В истории не было, пожалуй, ни одного действенного революционного акта, который бы так или иначе не был связан – и притом весьма наглядно – с насилием, с «нарушением» и «разрушением». «Возьмем для примера какую-нибудь
Ошибка, ведущая к подобного рода отождествлению, заключается в том, что насилие, как фактор, способствующий разрушению старого порядка, абсолютизируется и выдается за фактор, вызывающий революцию или, во всяком случае, создающий революционную ситуацию. Как остроумно замечает в этой связи Плеханов, «анархисты рассуждают подобно человеку, который сказал бы: «Так как всякий раз, когда идет дождь, приходится развертывать зонтик, то достаточно раскрыть сей полезный инструмент, чтобы пошел дождь» [170]. Так как революции осуществлялись посредством насилия, то необходимо стимулировать насилие – и тогда революция непременно победит и в джунглях Азии, Африки и Латинской Америки, и в «каменных джунглях» развитых капиталистических стран Западной Европы и США. Такова логика современных леворадикальных идеологов, видящих в насилии (в форме спонтанного стихийного бунта) демиурга истории.
В ее основе – не всесторонне осмысленный исторический опыт революционного пролетариата, она в большинстве случаев выработана на базе их собственного ограниченного практического опыта, противопоставляемого марксистской теории революционных движений. Этот опыт сказывается и в их ориентации на насилие как на важнейшее условие формирования «нового человека», о чем уже говорилось выше.
Формирование «свободной» личности в «революционном насилии» – один из основных моментов концепции, развиваемой леворадикальными идеологами из «третьего мира» и прежде всего Ф. Фаноном, в котором Ж.-П. Сартр увидел теоретика, показавшего действительный смысл насилия в современном мире.
Фанон, склонный к болезненной рефлексии представитель «колонизированных» народов и не просто «колонизированных», а людей с черной кожей, мучительно ищет ответ на вопрос, как могут вернуть себе чувство человеческого достоинства те, у кого оно было отнято и растоптано колонизаторами. Ответ один: «революционное насилие», «революционная жестокость» по отношению к тем, кто попирал и попирает человека в человеке, жестокость как компенсация пережитого унижения. Для Фанона подобное насилие, говоря словами французского публициста Жана Амери, – «это не только повивальная бабка истории, но и повивальная бабка человека». Этот акт, по Фанону, не только возвращает угнетенному чувство собственного достоинства, он уравнивает в страдании прежнего угнетателя и его жертву, когда они меняются местами: угнетатель, влезая в чужую шкуру, открывает для себя смысл отрицающей человека «репрессивной жестокости».

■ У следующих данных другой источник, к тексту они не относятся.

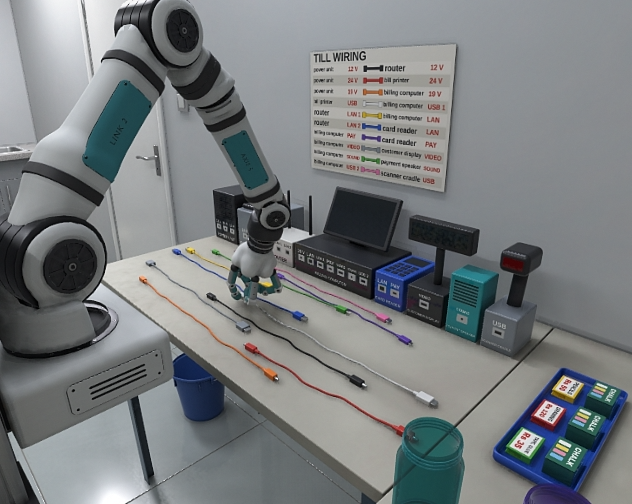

Описывая эмоциональное состояние «колонизированного» человека, Фанон схватывает и запечатлевает в своей схеме некоторые характерные черты психики и сознания индивида, длительное время подавлявшегося, а затем разорвавшего границы прежнего существования и стремящегося утвердиться в собственном самосознании через «снятие» своего прежнего «объективного» статуса. «Снятие», которое психологически не может осуществляться иначе, как через резкое преодоление своего прежнего униженного положения, т. е. через насилие: над прежним угнетателем, над «ситуацией», над собственной «самостью», какой она была «сделана». В этой психологической потребности, по-видимому, и можно найти ключ к объяснению того искусственного нагнетания ненависти к угнетателям (и, к сожалению, не только к угнетателям), которое для некоторых леворадикалов становится фактором формирования национального и индивидуального самосознания. В этой же потребности – одна из причин и той популярности лозунга насилия, которую он приобрел среди значительной части «новых левых», причина нетерпимости их к «репрессивной терпимости», которая «затемняет», смазывает четкие классовые контуры объекта вражды, через насильственное преодоление которого можно почувствовать себя человеком.